Black People Need to Get Back To God!

If my people, who are called by my name, will humble themselves and pray and seek my face and turn from their wicked ways, then I will hear from heaven, and I will forgive their sin and will heal their land. 2 Chronicles 7:14

Africans worshiped a one-God deity long before Christianity.

As we all know, white slave masters and colonists used Christianity to subjugate Blacks.  It developed into African American culture through much duality: on the one hand, it was used to keep Black people docile and obedient; however, Black people used it for survival and spiritual edification.

Peter Randolph, a slave in Prince George County, Virginia, until he was freed in 1847, described the secret prayer meetings he had attended as a slave. “Not being allowed to hold meetings on the plantation,” he wrote, “the slaves assemble in the swamp, out of reach of the patrols.

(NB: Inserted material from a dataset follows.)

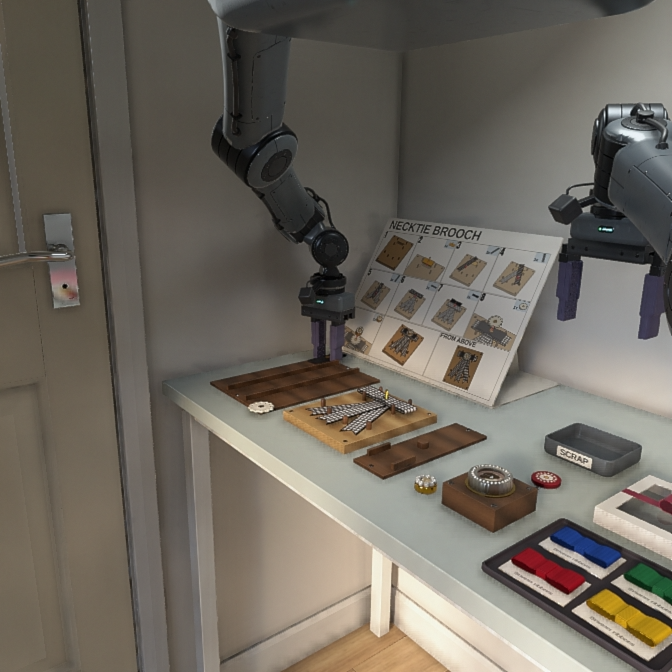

They have an understanding among themselves as to the time and place. … This is often done by the first one arriving breaking boughs from the trees and bending them in the direction of the selected spot.

“After arriving and greeting one another, men and women sat in groups together. Then there was “preaching … by the brethren, then praying and singing all around until they generally feel quite happy.”

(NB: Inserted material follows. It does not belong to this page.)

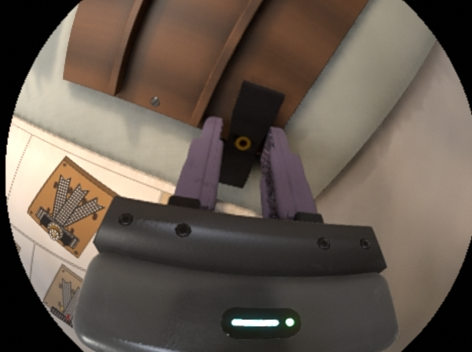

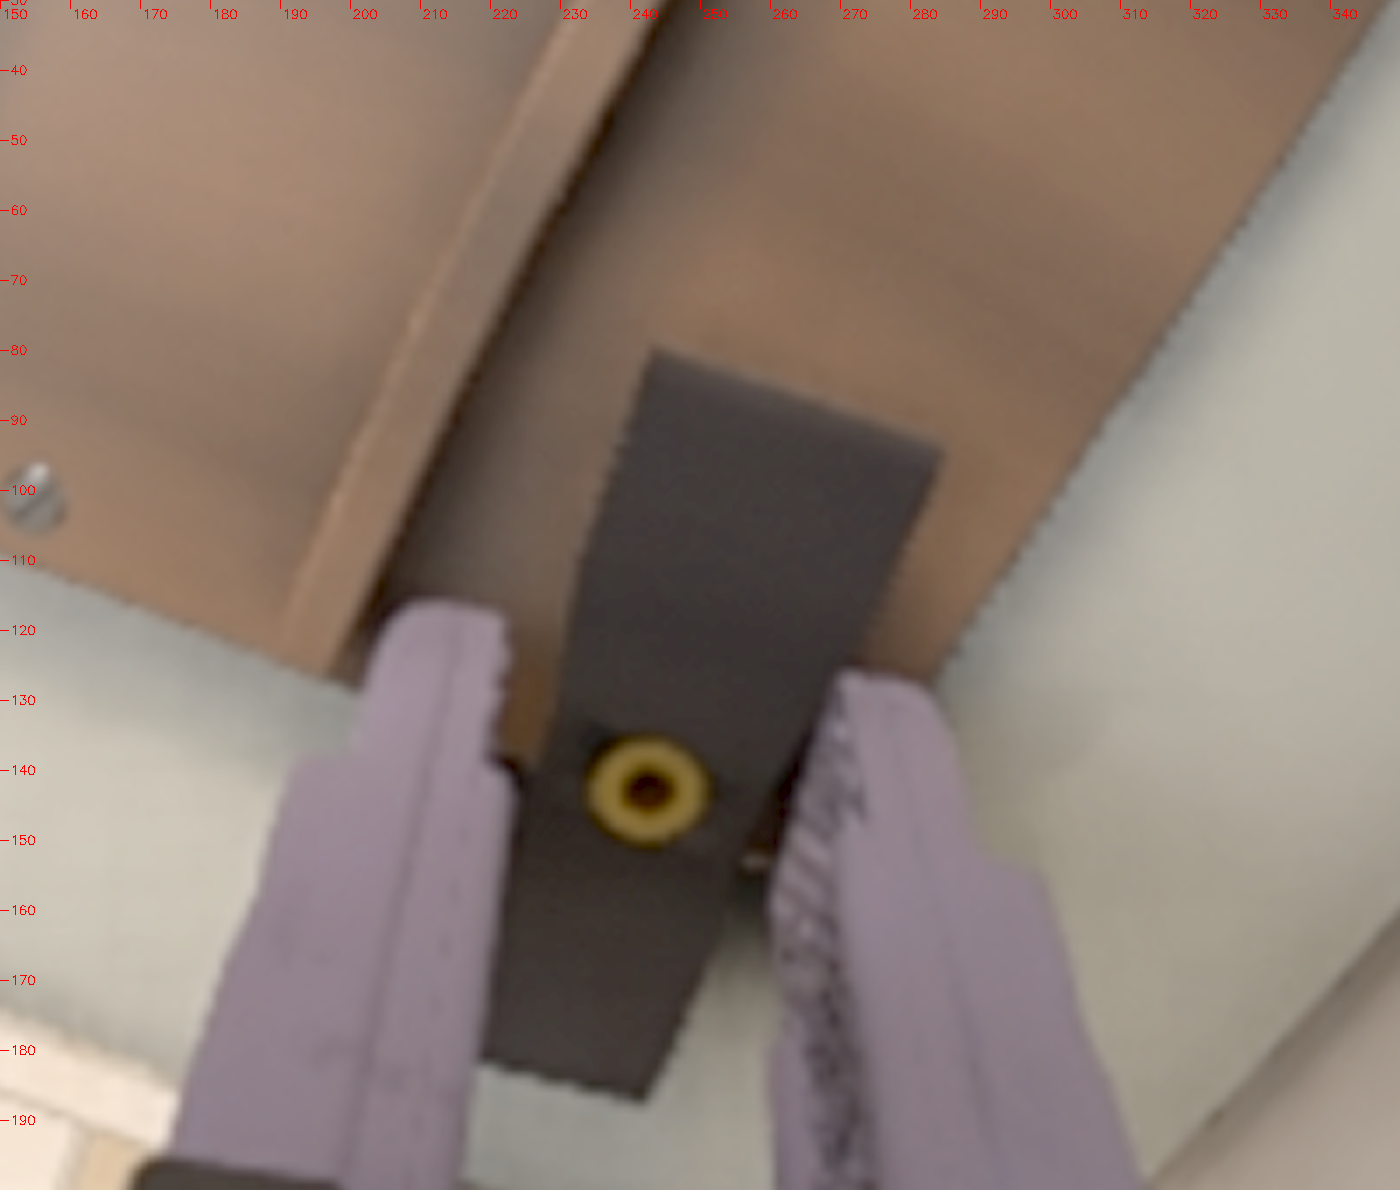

The speaker rises “and talks very slowly, until feeling the spirit, he grows excited, and in a short time there fall to the ground 20 or 30 men and women under its influence.

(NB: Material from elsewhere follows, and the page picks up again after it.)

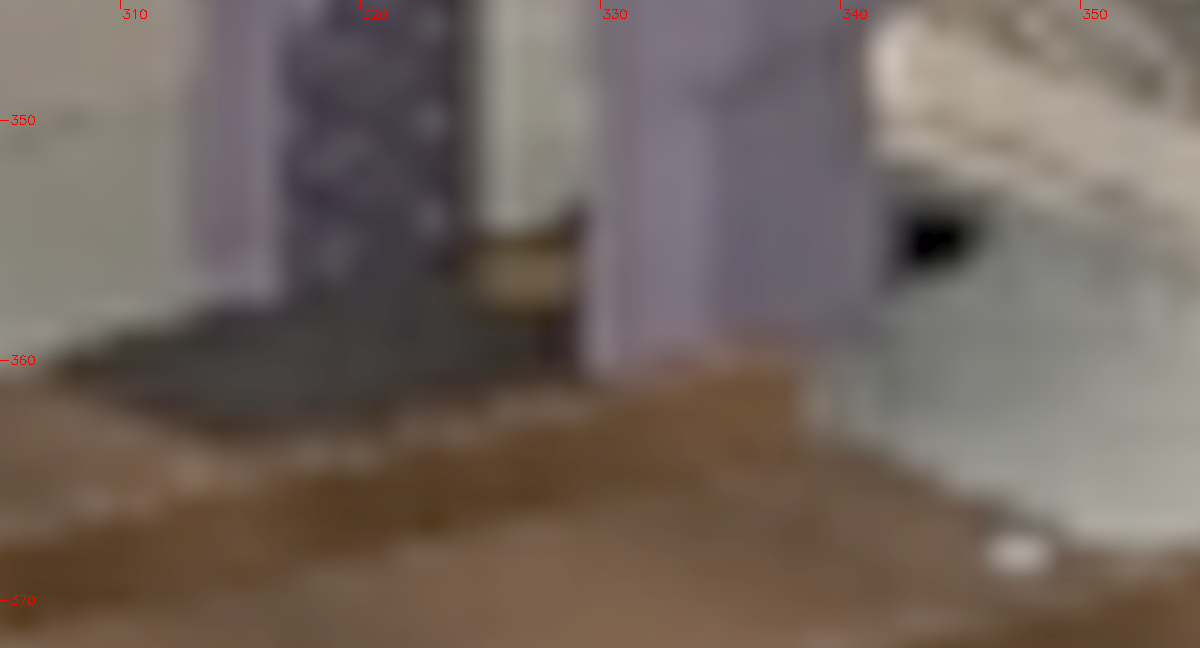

“The slave forgets all his sufferings,” Randolph summed up, “except to remind others of the trials during the past week, exclaiming, ‘Thank God, I shall not live here always!’ “

God was always the center of everything in the African American community.  I remember so well having my mother do my hair on Saturday evening–then having to put a special hair net or scarf over my hair, in preparation for Sunday School.  On Sunday, the sea of pink, light blue, yellow, lavender and white ribbons adorning the hair of little Black girls, dressed with skilled coordination and love;  white gloves and little tote purses to match cute lace dresses, this was my normal.  They wanted their children to know the Word from an early age–“spare not the rod” was the mantra many Black parents preached, believed, and wouldn’t hate to demonstrate on unruly children.

You don’t see that as much today.

A lot of Black children don’t even get schooled by their parents about God at all.  Images on television are catering to every negative moral choice and being marketed to young people like M &M’s.  The parents should naturally be the moral foundation of their children, but if they aren’t grounded by traditional values, then what happens to the children?

We have got to admit that the condition of our communities is a reflection of the values of the community. And let’s be real, too many of us are not using good judgment and the choices we are making are having devastating impact on or communities.

God is not the problem, he is the solution, people.

Get in his Word and learn the REAL TRUTH!

One comment on “Black People Need to Get Back To God!

  1. Black people really do need to get back to our God and get the hell outta them churches.